De ce fait, il y a un parti pris pour un autre clan donc pour un autre candidat. Lequel ? À eux d’avoir le courage politique d’assumer leur soutien pour Ben Flis ou un autre. Eh oui, Ben Flis est le candidat du DRS selon le FFS. Ceux et celles qui manifestent contre le 4e mandat donc pour la participation aux élections de la honte, n’ont pas levé le petit doigt quand Bouteflika et ses parrains du DRS, car le système ne peut être réduit à la seule personne de Abdelkader Mali, assassinaient les jeunes kabyles en 2001. 
La Kabylie a été réprimée par tous les présidents algériens, par tous les pouvoirs successifs qui partagent le caractère arabo-islamique de l’Algérie dont l’anti-kabylisme est le carburant idéologique. La Kabylie a rejeté Bouteflika et ses prédécesseurs, depuis 1962. Elle n’a pas attendu 2014 pour l’assumer. 
La Kabylie n’a pas à choisir son bourreau parmi les deux clans qui s’entendent toujours à son détriment, qui s’unissent contre elle pour trouver des compromis afin de permettre au système de se stabiliser.

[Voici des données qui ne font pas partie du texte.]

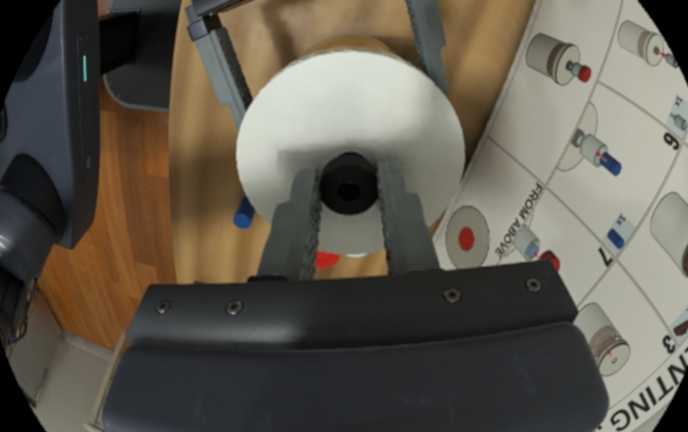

Quant au choix entre Bouteflika et un autre candidat, ça relève vraiment de l’immaturité et de l’amateurisme politique car cela sous-entend que dans le régime il y a les bons et les mauvais. Le régime algérien est démoniaque à l’image des démons qui l’incarnent. On ne choisit pas entre la peste et le choléra. Une Kabylie qui participe sous prétexte de choisir le moins mauvais parmi ses bourreaux est une Kabylie normalisée et qui signera son arrêt de mort du fait qu’elle reconnaîtra le régime qui ne jure que par sa disparition et elle servira de caution démocratique à son oppresseur pour mieux la réprimer. 

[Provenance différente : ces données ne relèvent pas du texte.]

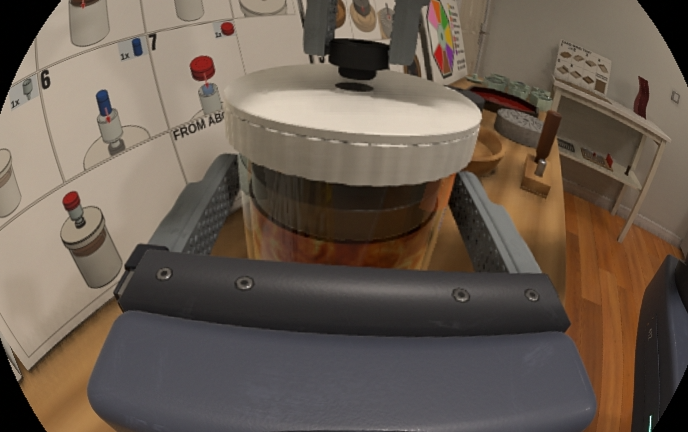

Puisqu’il s’agit de maturité et de ruse politique, alors le système sera encore plus fragile et plus facile à abattre avec un Bouteflika moribond, ce qui va attiser les luttes pour sa succession, qu’avec un autre président qui va lui permettre de se régénérer, de se ressourcer, de se doter d’une « légitimité » populaire qui lui assurera la stabilité et la cohésion donc la pérennité.

Quelle que soit l’issue de l’élection présidentielle avec une participation populaire consistante, le seul vainqueur sera le système. Car l’enjeu principal de ce scrutin de la honte est le taux de participation et non pas le résultat car tout est déjà décidé. La Kabylie ira toujours dans le sens de sa libération. Elle rejettera ces élections comme ses résultats. Elle se soustraira à cette lutte des clans et elle ne sera victorieuse que le jour où elle arrachera son droit à l’autodétermination pour fonder son propre état. Tout le reste est littérature.

Bravo au MAK qui a des positions claires et précises.